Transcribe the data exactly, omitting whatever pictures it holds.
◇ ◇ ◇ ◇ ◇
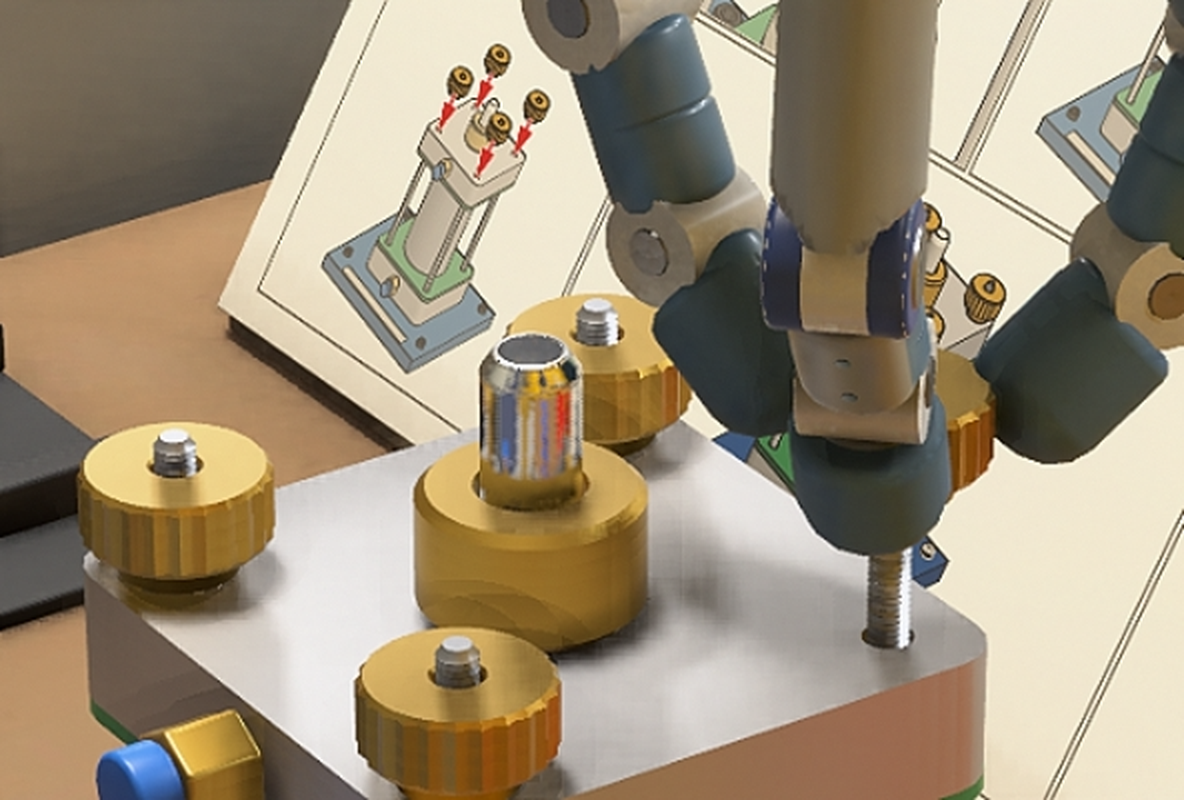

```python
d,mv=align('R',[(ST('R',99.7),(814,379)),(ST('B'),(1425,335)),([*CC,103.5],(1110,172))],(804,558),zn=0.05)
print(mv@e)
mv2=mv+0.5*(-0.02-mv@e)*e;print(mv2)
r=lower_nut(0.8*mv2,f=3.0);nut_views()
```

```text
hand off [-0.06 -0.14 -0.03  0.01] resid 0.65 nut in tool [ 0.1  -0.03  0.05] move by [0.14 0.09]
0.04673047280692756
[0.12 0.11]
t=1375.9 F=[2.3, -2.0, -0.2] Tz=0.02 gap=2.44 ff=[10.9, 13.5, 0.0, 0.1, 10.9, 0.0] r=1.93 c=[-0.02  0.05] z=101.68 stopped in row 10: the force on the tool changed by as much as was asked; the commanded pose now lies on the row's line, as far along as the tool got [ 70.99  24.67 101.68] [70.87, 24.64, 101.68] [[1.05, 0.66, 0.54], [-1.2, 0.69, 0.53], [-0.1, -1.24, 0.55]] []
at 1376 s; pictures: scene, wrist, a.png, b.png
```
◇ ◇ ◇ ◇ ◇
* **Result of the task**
```python
d,mv=align('R',[(ST('R',99.7),(814,379)),(ST('B'),(1425,335)),([*CC,103.5],(1110,172))],(804,558),zn=0.05)
print(mv@e)
mv2=mv+0.5*(-0.02-mv@e)*e;print(mv2)
r=lower_nut(0.8*mv2,f=3.0);nut_views()
```

```text
hand off [-0.06 -0.14 -0.03  0.01] resid 0.65 nut in tool [ 0.1  -0.03  0.05] move by [0.14 0.09]
0.04673047280692756
[0.12 0.11]
t=1375.9 F=[2.3, -2.0, -0.2] Tz=0.02 gap=2.44 ff=[10.9, 13.5, 0.0, 0.1, 10.9, 0.0] r=1.93 c=[-0.02  0.05] z=101.68 stopped in row 10: the force on the tool changed by as much as was asked; the commanded pose now lies on the row's line, as far along as the tool got [ 70.99  24.67 101.68] [70.87, 24.64, 101.68] [[1.05, 0.66, 0.54], [-1.2, 0.69, 0.53], [-0.1, -1.24, 0.55]] []
at 1376 s; pictures: scene, wrist, a.png, b.png
```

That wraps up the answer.